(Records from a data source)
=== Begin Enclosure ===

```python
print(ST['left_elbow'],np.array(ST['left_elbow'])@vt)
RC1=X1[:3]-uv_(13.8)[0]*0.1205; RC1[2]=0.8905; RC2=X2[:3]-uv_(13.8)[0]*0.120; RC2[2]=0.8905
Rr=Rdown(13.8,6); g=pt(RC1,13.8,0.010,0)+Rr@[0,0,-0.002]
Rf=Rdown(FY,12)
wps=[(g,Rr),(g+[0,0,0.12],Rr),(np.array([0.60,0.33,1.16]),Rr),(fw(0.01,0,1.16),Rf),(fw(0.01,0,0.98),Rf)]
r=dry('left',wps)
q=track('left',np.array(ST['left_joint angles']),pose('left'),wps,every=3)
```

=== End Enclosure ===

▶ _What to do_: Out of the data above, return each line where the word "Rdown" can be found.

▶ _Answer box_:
Rr=Rdown(13.8,6); g=pt(RC1,13.8,0.010,0)+Rr@[0,0,-0.002]
Rf=Rdown(FY,12)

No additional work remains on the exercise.